I hadn’t really noticed them being all that ‘great.’ What I had noticed was that they were getting so big that they barely fit into even my stretchiest of jeans anymore.
“I had a lot of free time in Germany,” I admitted. “So I taught myself how to run. I also started lifting weights and doing some core exercises. My arms are still pretty wimpy, though.”
He looked at my arms, which I’d held up to show him in the universal sign of ‘check out these guns’ and waited for him to comment.
He didn’t disappoint.
“You should probably put those deadly weapons away,” he suggested teasingly. “It’s illegal to have unregistered firearms in this hotel.”
I snickered and once again stood up from my slouch on the bed.
My legs were tired, and my feet were hurting terribly.
But the thought of going to run with him was making me excited.
As long as he waited until it was closer to night time and I could run without the blazing sun shining down on me.
“As for the shoes, I brought them to go do a workout in at the hotel gym.” He paused. “But I can go for a run with you as long as you don’t expect me to run fast. I don’t think I could keep up today. My knees hurt like a bitch.”
“What’s wrong with your knees?
” I asked, using the side table next to the bed to hold myself steady as I bent over and removed my socks from my feet. The right way.
“You just seriously took your socks off where you can slip them back on.” He shuddered. “Who the hell have I married? Only serial killers do that.”
I snorted.
“Next you’re going to tell me that you wear mismatched socks,” I said breathlessly.
God, I loved that he was teasing me.
I loved even more that he’d just openly admitted to being married to me, and not looking the least bit offended by it.

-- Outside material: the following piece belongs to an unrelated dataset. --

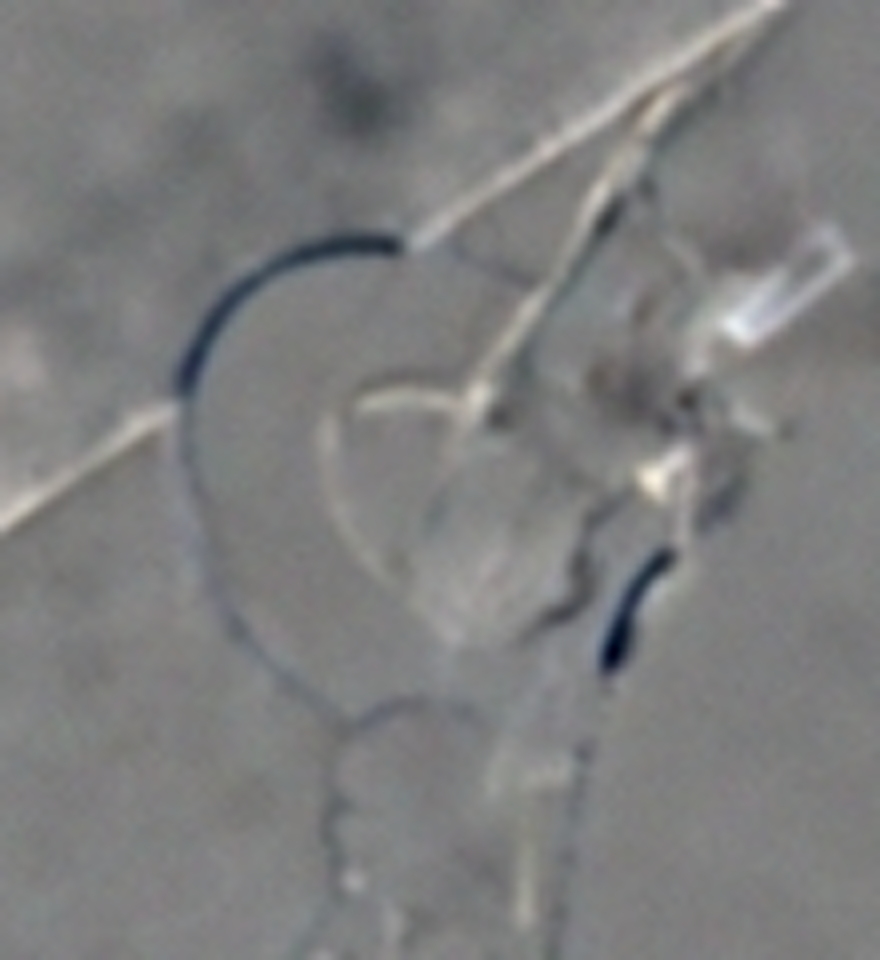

“What’s wrong with mismatched socks?” he asked as he lifted his pant legs up to show me.
That was when I lost it.
He was wearing two different socks. Sure, with his pant legs down, they appeared to be the same, but when he lifted the hem of his jeans up and showed me his ankles, there was no doubting it in my mind.

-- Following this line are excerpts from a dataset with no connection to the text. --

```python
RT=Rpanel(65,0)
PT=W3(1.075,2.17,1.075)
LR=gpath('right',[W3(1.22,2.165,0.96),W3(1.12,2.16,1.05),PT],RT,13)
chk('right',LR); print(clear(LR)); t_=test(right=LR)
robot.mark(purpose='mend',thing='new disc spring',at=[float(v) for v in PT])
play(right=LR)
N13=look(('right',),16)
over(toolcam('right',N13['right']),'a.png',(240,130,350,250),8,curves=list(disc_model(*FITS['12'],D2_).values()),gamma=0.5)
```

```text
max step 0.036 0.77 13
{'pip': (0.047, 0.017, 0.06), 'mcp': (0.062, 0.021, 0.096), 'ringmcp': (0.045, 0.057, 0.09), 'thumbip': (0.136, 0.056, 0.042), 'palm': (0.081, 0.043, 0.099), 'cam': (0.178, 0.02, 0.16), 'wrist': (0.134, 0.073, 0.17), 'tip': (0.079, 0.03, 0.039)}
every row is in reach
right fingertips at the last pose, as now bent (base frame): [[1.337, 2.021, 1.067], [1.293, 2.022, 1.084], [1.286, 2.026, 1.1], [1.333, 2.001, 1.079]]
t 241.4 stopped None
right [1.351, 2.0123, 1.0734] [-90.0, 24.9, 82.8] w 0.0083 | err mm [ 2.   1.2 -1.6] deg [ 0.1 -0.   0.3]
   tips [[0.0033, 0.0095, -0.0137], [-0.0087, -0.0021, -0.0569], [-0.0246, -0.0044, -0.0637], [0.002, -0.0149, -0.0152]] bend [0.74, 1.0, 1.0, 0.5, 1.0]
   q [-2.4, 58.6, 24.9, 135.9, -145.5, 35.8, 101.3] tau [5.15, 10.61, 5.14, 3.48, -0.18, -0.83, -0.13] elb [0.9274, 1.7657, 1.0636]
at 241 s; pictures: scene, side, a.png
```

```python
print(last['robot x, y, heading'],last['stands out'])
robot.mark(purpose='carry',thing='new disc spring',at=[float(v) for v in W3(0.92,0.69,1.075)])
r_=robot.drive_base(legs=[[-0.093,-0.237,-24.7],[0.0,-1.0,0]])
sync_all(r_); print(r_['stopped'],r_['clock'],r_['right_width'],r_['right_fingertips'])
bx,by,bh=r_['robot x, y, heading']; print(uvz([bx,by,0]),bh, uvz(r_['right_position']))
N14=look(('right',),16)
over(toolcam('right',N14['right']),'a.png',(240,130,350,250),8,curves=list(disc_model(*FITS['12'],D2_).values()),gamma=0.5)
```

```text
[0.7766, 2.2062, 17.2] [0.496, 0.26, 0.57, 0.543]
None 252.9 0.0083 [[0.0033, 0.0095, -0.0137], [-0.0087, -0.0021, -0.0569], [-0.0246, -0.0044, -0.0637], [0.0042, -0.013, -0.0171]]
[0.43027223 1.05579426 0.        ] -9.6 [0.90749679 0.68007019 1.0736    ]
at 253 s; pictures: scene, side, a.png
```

“You’re wearing an ankle sock and an over the calf sock. Isn’t that uncomfortable for you at all?” I wondered.
He shrugged. “I thought they were the same when I packed them but figured out right quick that they weren’t. But since my only other pair that I brought are dirty, these socks are the winners.”
Grinning wickedly at him, I started at the button of my jeans.
It wasn’t until I had them shimmied down over my hips that I saw that he was no longer playful and sweet.
No, his eyes were hot and intense as he watched my every move.
I paused with my pants halfway over my ass.
“What?” I licked my suddenly dry lips.
“Don’t stop,” he ordered. “Please.”
The rasp in his voice had my knees nearly knocking together.
But I didn’t stop undressing.
Slowly pushing my jeans down my overly well-endowed butt and thighs, I didn’t stop until I reached my ankles.
Unfortunately for me, there was no sexy way to get my skinny jeans off. There was likely someone out there that managed the feat while still looking sexy, but regrettably, this was the only way that I could get them off.
Sitting down on the bed, I hooked my fingers into the hem and stretched them so they fit over my heels. Then, when both sides were done, I stood back up and folded them nicely.
“You’re going to hate living with me,” he said softly. “You’re going to take one look at my bedroom and scream.”